ダムと堰堤(えんてい)は、どちらも水をせき止めるという役割を持っています。
そのため、細かい違いについては知らない方もいるのではないでしょうか。
どちらも日々の安全な暮らしのためには欠かせないものです。
本記事では、ダムと堰堤の違いやそれぞれの役割、建設までの流れなどをご紹介します。
ダムと堰堤の違い
ダムと堰堤はどちらも水場に作られる構造物であるため、言い方が違うだけだと理解している人もいます。
しかしダムと堰堤では、細かい定義と役割が異なります。
まず、ダムと堰堤の大きな違いは高さです。
一般的に、15m以上の高さがあるものをダム、それよりも低いものが堰堤と呼ばれています。

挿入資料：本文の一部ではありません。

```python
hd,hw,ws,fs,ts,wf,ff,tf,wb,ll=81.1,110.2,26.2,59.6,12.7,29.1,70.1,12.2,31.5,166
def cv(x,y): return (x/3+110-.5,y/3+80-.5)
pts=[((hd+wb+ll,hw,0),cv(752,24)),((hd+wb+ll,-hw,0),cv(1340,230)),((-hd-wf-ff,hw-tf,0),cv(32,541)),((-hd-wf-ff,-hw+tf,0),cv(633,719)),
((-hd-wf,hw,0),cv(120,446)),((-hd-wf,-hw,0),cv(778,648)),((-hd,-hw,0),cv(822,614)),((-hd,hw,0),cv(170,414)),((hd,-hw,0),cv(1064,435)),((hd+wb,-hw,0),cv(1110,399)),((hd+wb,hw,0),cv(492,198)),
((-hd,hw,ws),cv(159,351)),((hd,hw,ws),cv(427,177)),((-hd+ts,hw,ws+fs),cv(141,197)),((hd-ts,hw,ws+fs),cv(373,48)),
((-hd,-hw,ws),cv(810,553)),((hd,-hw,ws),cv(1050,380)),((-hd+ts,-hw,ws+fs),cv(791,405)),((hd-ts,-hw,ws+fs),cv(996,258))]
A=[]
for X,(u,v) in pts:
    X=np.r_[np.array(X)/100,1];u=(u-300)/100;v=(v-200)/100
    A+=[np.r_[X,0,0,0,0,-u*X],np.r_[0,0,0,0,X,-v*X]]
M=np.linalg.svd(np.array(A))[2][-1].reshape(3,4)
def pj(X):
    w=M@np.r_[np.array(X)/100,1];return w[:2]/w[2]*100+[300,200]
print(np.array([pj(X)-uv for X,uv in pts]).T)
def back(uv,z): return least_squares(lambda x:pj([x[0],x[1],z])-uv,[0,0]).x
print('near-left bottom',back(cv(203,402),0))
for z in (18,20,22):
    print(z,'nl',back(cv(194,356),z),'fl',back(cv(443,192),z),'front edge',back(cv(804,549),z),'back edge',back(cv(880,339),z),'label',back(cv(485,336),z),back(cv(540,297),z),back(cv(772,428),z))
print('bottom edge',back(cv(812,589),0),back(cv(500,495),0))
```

またダムには貯水機能が備わっていますが、堰堤にはありません。
そのため、堰堤を使って発電することはできません。
ダムの役割
ダムの主な役割は、以下となります。
治水
川が氾濫したり枯れたりしないように、水の量を調節する役割を持っています。
また水の量を調整することで、水害を防ぎます。
ダムは堤防から氾濫した水を貯水池に貯め込み、安全な量だけを放流します。
そのため、下流地域を洪水被害から守ることができます。
この役割はダムによる「洪水調整」と呼ばれています。
利水
生活用水を始め、畑や工場などで利用される水を届ける役割も果たしています。
河川の流量が十分な時にはダムに水を貯留しておき、水が不足している場合には不足分を放流します。
利水機能によって、雨の量に左右されることなく水を使うことができます。
また、渇水調整が行われる場合もあります。
渇水調整とは、河川の流量が少なくなり水道水の取水が困難になった際に、河川管理者と利水者が使用量の制限(節水)や取水制限を行うことです。
ダムの水を大事に使うことで、被害を軽減します。
発電
貯水池に貯めた水が流れ落ちる力を使い、発電することができます。
ダムから流れた水は海にたどり着き、やがて雨となってダムに戻ってくることから、水力発電は再生可能エネルギーに分類されています。
化石燃料を使わない発電方法として注目されています。
流水の正常な機能維持
川の水が少なくなった際にも、船が安全に航行できたり、生き物が安心して暮らせるように水質を維持する機能です。
適切な環境を維持することで、水辺周辺の環境を整えています。
近年では、ダム建設時にダムの周辺環境についても調査を行い、環境に必要な対策などが行われています。
またダム周辺は自然が豊かな場所が多いことから、自然と人が触れ合えるような環境整備なども行われています。
堰堤の役割
堰堤の主な役割は、以下となります。
土砂災害を防ぐ
堰堤の主な役割は、土砂災害を防ぐことです。
堰堤はダムよりも小規模なため貯水することはできませんが、水をせき止めることはできます。
河川に作られたものは普段はゲートが閉じていますが、洪水の時にはゲートを開けて水量を調節します。
砂防堰堤の役割
砂防堰堤とは、山の斜面や川底・河岸などから流出した土砂を貯めるために作られる堰堤です。
川の水の流れを緩やかにしたり、斜面崩壊や川の浸食を防ぐ役割を持っています。
一度に大量の土砂が下流に流れ出ないようになっており、大規模な災害を防ぐことにつながります。
渓岸部では、砂防堰堤に土砂が貯まることで、川底が上がり、山崩れなどの防止につながります。
また川幅が広くなることで、水の流れを遅くできるでしょう。
ダムと堰堤それぞれの役割を知っておこう
ダムと堰堤はどちらも水をせき止めていますが、細かい役割などに違いがあります。
またダムと堰堤では、適用される法律が異なるのも特徴です。
それぞれの役割について理解しておきましょう。